A GOP Plan To Raise the Retirement Age Reveals How Unserious Washington Is About Social Security
An obvious, tepid reform was greeted with shrill partisan screeching.
A Republican budget plan released Wednesday included one of the most obvious, low-hanging ideas for shoring up Social Security: Raising the eligibility age for benefits from 67 to 69.
That idea was included within a 180-page budget plan released by the House Republican Study Committee (RSC), a policy-focused group that includes most but not all members of the House GOP. Proposals released by the RSC are in many ways similar to the president's annual budget request: an aspirational document that reflects big-picture agreement on important issues, but not necessarily an actionable plan that can be passed into law.
So the call for raising the retirement age by two years—a change that the RSC plan says wouldn't even be implemented in the short-term to spare Americans currently approaching Social Security eligibility—would barely even be accurately described as a first step. It's also not a novel or surprising development: upping the eligibility age has been a part of the discussion about Social Security since at least the George W. Bush administration.
Which is why what happened next is particularly illustrative.
The White House immediately blasted the proposal for trying to raise the retirement age and reiterated the promise Biden made at the State of the Union address to block any proposed cuts to Social Security.
Other Democrats pounced, and left‐leaning media jumped aboard the messaging train. Slate dedicated hundreds of words to analyzing the potential electoral consequences of the proposal with nary a mention of the policy substance or how Democrats plan to address Social Security's looming insolvency. Meanwhile, The New Republic described the higher retirement age as "a plan to gut Social Security" without explaining how, exactly, the program would be gutted by a reform that puts it on more stable fiscal footing.
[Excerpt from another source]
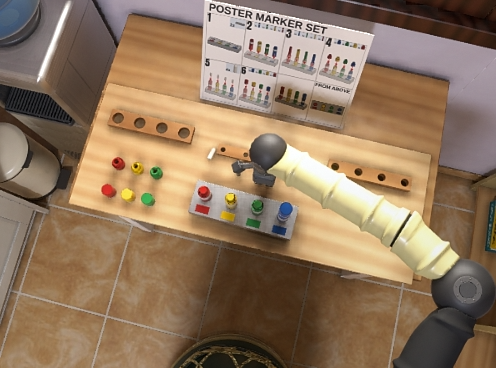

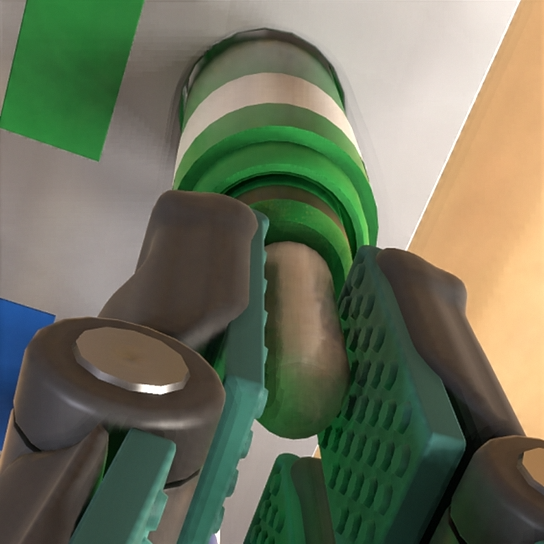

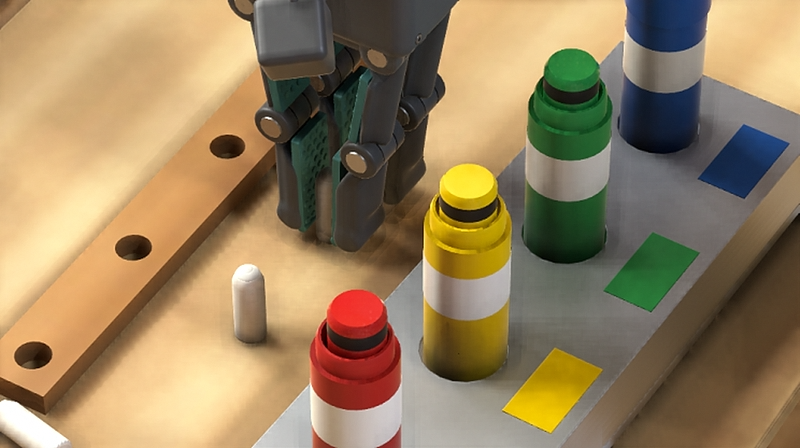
Indeed, even some Republicans quickly threw the higher retirement age idea under the bus.
"Horrible idea. Totally opposed to this," Sen. Josh Hawley (R–Mo.) told The Hill. "Republicans are so stupid. If they want to go to working people and say, 'Congratulations, you have paid into this your whole life—your payroll taxes—and now we're going to take part of it away from you, we're going to make you work even longer than we said beforehand,' I just think that's the stupidest thing I ever heard."
Look, I get it. It's 2024, and the only thing that matters is the Electoral College scoreboard. But following the polls and looking no farther ahead than the next election is how politicians have squandered three decades that could have been used to make changes that averted Social Security's insolvency, which the program has been warning about since the mid-1990s.
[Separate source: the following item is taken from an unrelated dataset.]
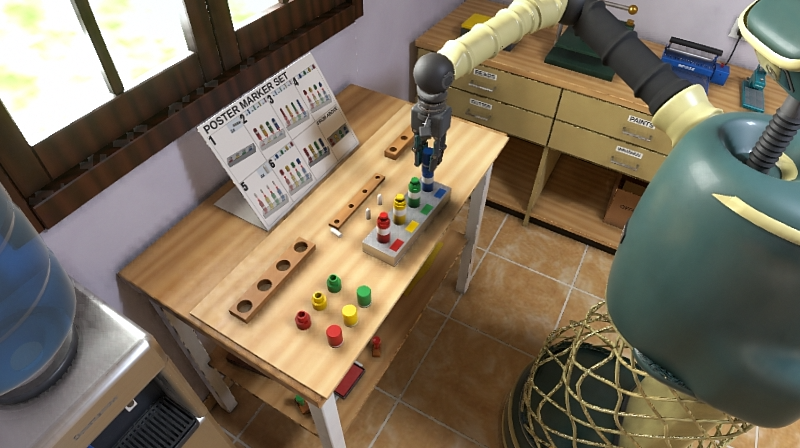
It's important to keep in mind that if you're someone interested in maintaining Social Security as a functioning program, the real threat isn't from proposed changes but from doing nothing. The trustees that oversee Social Security estimate that benefits will be cut by 23 percent starting in 2033, with further cuts needed in future years, unless policymakers make changes to the program's fundamental math.
"Virtually every serious person who works on Social Security policy knows the eligibility age must eventually rise higher," Brian Riedl, a senior fellow at the Manhattan Institute and expert on the broken math that is pushing America's entitlement programs into a death spiral, told Reason. "That said, partisan reform blueprints only attract partisan demagoguery and poison the well for reform."
All things considered, raising the retirement age by a mere two years is a rather tepid reform—one that arguably ought to be opposed for not going far enough, and one that certainly won't fix Social Security's problems by itself.
A more ambitious proposal would phase out Social Security entirely, allow younger workers to handle their own retirement planning via private investments, and implement a federal safety net program to keep elderly Americans from falling into destitution. After facing decades of uncertainty about whether they will receive Social Security benefits, Americans should be glad to have politics removed from their retirement planning and be able to handle their own assets.
But if a modest, obvious reform is going to be greeted with a caterwaul of partisan demagoguery as Democrats seek to claim an electoral advantage and that sends populist Republicans scurrying away from their party's own plans? That says more about the current state of fiscal policy than anything you'll actually find in the GOP's proposal.